02.05.2025 6 Min. Lesezeit

Warum strukturierte Verkabelung im Eigenheim sinnvoll ist

Physik schlägt Funk:

Das Shared-Medium-Problem

WLAN ist ein geteiltes Medium: Alle Geräte im WLAN teilen sich das gleiche, zumeist bereits überfüllte Frequenzspektrum. Je mehr Geräte gleichzeitig senden oder empfangen, desto höher die Kollisionen, desto schlechter die Performance.

Kabel jedoch, wie wir sie heute in Stern-Topologien nutzen, sind dedizierte Leitung: Jede Ethernet-Verbindung ist eine Punkt-zu-Punkt-Verbindung mit garantierter Bandbreite und minimaler Latenz - unabhängig davon, was andere Geräte tun.

Stabilität und Performance

Wifi kann nur so gut sein wie das physikalische Fundament: Auch die besten Access Points brauchen eine stabile, schnelle Anbindung - idealerweise per Cat6a oder Cat7.

Backhaul über Kabel: Mesh-WLAN klingt bequem, ist aber oft ineffizient. Verkabelte Access Points liefern konstant hohe Performance, auch bei vielen Clients.

Zukunftssicherheit und Bandbreitenbedarf

10 Gbit/s und mehr: Moderne NAS-Systeme, 4K/8K-Streaming, Cloud-Backups, Home-Office mit Video-Conferencing - all das profitiert massiv von kabelgebundener Infrastruktur.

Power over Ethernet

Viele Geräte (Access Points, Kameras, VoIP-Telefone) lassen sich über das Netzwerkkabel per PoE mit Strom versorgen - kein separates Netzteil nötig. Und wer mag schon Wandwarzen?

Mit entsprechenden Adaptern können auch Geräte wie der Raspberry Pi per PoE versorgt werden - auch wenn das für mich den Flair einer Bastellösung hat.

Keine Funkstörungen

Kabelverbindungen sind weitgehend immun gegen Interferenzen durch Mikrowellen, Nachbars WLAN oder dicke Wände. Der “Empfang” ist immer gleich.

Flexible Nutzung

Zentrale Patchfelder erlauben flexible Nutzung - heute ein Access Point, morgen ein Smart-TV oder ein Arbeitsplatz.

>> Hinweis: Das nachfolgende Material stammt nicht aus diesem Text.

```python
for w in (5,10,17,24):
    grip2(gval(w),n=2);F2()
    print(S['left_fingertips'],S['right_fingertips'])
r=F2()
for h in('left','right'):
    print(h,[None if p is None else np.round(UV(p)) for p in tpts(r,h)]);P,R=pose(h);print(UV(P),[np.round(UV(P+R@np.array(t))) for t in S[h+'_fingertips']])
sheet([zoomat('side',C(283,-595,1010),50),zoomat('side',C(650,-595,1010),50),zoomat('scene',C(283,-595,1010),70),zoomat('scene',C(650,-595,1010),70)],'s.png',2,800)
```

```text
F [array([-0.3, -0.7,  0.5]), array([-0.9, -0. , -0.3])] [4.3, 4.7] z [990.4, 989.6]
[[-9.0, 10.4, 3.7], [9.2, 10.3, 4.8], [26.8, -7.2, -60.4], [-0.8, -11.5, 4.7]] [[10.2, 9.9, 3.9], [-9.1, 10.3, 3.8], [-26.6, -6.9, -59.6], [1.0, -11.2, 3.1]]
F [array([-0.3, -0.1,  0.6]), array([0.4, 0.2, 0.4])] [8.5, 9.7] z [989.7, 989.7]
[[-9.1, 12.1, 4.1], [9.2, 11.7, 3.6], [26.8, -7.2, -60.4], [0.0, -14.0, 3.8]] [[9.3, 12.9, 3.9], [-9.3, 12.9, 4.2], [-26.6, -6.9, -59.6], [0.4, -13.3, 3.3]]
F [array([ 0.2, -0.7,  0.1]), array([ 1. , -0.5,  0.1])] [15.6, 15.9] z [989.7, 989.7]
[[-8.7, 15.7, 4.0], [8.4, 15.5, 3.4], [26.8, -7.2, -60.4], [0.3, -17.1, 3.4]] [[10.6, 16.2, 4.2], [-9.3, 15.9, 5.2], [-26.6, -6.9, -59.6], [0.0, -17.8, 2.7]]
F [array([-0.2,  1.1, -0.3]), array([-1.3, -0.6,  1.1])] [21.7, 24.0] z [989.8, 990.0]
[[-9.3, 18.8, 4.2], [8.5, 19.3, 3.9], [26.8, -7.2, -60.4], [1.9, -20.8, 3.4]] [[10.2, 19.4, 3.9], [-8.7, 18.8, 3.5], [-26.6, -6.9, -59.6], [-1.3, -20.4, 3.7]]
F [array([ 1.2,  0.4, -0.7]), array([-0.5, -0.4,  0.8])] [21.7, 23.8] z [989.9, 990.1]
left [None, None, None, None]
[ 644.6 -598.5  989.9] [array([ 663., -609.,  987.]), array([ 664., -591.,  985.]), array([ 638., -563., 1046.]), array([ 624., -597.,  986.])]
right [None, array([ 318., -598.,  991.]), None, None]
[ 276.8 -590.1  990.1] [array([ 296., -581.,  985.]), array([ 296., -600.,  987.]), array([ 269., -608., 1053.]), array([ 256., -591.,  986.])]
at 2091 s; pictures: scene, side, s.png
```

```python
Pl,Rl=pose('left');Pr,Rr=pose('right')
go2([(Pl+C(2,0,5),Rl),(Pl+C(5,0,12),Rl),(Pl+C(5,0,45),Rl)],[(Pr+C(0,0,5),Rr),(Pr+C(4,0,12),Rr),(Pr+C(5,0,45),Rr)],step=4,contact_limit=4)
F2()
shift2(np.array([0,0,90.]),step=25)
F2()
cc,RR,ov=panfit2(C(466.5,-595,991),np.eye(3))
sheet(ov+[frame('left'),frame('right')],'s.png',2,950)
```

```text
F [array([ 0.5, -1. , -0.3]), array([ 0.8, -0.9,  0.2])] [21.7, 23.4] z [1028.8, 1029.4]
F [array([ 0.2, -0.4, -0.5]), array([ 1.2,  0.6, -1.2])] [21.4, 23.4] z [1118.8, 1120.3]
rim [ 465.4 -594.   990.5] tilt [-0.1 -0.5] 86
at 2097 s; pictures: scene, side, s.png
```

Wertsteigerung der Immobilie

Professionelle Verkabelung ist ein Qualitätsmerkmal. Eine strukturierte Netzwerkverkabelung steigert den Wiederverkaufswert und die Attraktivität des Hauses - besonders für technikaffine Käufer.

Wie also in der Praxis?

Das klingt ja soweit erstmal alles gut, bleibt die Frage nach den notwendigen Anschaffungen und den damit verbundenen Kosten.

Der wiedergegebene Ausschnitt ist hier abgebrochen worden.